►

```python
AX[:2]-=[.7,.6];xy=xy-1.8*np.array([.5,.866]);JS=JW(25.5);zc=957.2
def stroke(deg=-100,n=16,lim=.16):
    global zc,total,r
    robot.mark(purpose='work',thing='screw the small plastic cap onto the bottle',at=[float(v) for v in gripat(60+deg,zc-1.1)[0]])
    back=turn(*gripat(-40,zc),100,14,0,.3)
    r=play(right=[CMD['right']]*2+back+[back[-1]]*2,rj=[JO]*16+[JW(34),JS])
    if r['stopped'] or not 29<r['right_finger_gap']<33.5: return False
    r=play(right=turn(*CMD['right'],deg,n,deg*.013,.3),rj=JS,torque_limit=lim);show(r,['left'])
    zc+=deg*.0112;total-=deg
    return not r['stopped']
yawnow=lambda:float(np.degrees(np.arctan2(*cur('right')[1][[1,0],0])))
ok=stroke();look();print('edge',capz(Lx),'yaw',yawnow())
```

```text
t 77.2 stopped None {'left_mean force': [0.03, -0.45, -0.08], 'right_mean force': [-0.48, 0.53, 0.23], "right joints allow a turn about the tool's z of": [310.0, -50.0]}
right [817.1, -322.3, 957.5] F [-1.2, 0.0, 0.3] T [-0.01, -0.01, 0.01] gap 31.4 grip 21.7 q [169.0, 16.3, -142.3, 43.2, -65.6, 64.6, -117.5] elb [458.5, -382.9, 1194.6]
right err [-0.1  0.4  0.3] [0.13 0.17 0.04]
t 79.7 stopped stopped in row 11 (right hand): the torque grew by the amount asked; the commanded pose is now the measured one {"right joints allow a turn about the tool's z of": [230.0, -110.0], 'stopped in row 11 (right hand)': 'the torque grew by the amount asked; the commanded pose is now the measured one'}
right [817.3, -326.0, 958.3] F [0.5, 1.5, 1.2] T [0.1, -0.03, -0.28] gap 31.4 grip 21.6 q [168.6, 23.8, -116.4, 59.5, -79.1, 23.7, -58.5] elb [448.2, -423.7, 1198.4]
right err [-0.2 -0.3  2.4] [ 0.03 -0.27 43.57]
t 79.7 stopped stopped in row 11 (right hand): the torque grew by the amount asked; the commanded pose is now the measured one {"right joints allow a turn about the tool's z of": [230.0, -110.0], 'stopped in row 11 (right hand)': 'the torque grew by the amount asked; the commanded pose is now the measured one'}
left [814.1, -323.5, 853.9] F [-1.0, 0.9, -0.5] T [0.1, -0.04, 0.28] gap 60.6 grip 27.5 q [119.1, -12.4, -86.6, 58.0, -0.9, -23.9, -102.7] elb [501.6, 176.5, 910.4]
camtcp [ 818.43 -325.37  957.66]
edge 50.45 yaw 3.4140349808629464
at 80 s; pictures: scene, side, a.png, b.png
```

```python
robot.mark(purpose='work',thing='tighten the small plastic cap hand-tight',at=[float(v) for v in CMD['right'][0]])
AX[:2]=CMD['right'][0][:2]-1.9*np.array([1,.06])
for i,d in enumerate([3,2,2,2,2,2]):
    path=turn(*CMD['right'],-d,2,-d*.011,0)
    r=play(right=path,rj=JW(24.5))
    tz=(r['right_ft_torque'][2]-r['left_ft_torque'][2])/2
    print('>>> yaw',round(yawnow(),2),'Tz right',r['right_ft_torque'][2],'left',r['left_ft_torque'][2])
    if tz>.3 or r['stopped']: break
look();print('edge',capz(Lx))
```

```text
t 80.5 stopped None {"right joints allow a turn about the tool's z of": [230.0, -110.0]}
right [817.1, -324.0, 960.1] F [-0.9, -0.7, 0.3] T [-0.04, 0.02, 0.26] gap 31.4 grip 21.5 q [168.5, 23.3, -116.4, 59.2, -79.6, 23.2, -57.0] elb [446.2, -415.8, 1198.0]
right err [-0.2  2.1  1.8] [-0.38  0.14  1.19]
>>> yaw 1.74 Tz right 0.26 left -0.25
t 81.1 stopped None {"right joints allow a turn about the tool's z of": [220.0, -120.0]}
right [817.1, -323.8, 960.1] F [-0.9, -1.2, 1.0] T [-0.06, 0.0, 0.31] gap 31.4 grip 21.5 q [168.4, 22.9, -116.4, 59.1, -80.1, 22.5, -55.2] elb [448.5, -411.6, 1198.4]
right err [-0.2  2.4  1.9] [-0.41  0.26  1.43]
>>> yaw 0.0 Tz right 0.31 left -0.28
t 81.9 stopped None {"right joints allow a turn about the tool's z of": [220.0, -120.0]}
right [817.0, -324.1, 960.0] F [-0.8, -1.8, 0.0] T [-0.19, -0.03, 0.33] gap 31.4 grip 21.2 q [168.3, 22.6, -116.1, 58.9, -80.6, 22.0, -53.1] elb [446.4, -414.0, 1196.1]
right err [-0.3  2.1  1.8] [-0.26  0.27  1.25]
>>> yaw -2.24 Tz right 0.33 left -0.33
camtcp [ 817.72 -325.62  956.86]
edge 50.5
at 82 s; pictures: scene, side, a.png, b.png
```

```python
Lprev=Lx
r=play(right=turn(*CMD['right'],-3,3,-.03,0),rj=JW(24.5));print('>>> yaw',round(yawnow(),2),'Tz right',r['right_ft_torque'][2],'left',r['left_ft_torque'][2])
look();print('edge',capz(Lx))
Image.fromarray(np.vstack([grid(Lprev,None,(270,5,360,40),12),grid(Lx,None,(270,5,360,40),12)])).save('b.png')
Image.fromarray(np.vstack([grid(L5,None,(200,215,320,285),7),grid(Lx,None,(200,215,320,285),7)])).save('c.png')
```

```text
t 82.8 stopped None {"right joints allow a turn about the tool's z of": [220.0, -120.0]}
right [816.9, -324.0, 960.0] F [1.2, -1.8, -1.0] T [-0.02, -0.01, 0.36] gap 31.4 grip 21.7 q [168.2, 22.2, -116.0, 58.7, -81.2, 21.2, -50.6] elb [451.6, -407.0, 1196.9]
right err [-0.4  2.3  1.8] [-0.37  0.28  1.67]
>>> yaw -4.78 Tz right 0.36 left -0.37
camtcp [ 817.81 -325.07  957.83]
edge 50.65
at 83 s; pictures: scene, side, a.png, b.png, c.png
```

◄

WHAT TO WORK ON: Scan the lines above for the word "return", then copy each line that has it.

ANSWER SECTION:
    if r['stopped'] or not 29<r['right_finger_gap']<33.5: return False
    return not r['stopped']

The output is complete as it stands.